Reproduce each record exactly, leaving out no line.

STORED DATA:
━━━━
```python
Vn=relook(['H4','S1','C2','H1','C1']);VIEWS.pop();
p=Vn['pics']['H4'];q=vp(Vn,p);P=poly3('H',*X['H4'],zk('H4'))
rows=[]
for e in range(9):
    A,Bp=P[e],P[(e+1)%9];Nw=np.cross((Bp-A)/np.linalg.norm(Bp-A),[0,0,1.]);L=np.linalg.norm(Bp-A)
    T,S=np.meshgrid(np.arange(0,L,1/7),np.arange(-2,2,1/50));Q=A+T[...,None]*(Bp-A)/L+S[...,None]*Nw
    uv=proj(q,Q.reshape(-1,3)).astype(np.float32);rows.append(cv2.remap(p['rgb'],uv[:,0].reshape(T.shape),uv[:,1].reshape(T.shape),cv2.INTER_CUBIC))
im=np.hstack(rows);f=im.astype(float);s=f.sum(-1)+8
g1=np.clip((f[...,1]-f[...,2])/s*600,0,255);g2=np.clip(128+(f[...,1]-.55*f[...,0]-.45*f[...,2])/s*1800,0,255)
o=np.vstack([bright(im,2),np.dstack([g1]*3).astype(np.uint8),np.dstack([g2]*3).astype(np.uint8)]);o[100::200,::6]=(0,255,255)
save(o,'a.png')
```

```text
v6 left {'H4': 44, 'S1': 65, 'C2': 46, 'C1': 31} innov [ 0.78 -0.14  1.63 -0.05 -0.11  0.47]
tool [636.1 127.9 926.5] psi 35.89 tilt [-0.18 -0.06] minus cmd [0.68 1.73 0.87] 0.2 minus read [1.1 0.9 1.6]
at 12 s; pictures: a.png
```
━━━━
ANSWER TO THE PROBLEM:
```python
Vn=relook(['H4','S1','C2','H1','C1']);VIEWS.pop();
p=Vn['pics']['H4'];q=vp(Vn,p);P=poly3('H',*X['H4'],zk('H4'))
rows=[]
for e in range(9):
    A,Bp=P[e],P[(e+1)%9];Nw=np.cross((Bp-A)/np.linalg.norm(Bp-A),[0,0,1.]);L=np.linalg.norm(Bp-A)
    T,S=np.meshgrid(np.arange(0,L,1/7),np.arange(-2,2,1/50));Q=A+T[...,None]*(Bp-A)/L+S[...,None]*Nw
    uv=proj(q,Q.reshape(-1,3)).astype(np.float32);rows.append(cv2.remap(p['rgb'],uv[:,0].reshape(T.shape),uv[:,1].reshape(T.shape),cv2.INTER_CUBIC))
im=np.hstack(rows);f=im.astype(float);s=f.sum(-1)+8
g1=np.clip((f[...,1]-f[...,2])/s*600,0,255);g2=np.clip(128+(f[...,1]-.55*f[...,0]-.45*f[...,2])/s*1800,0,255)
o=np.vstack([bright(im,2),np.dstack([g1]*3).astype(np.uint8),np.dstack([g2]*3).astype(np.uint8)]);o[100::200,::6]=(0,255,255)
save(o,'a.png')
```

```text
v6 left {'H4': 44, 'S1': 65, 'C2': 46, 'C1': 31} innov [ 0.78 -0.14  1.63 -0.05 -0.11  0.47]
tool [636.1 127.9 926.5] psi 35.89 tilt [-0.18 -0.06] minus cmd [0.68 1.73 0.87] 0.2 minus read [1.1 0.9 1.6]
at 12 s; pictures: a.png
```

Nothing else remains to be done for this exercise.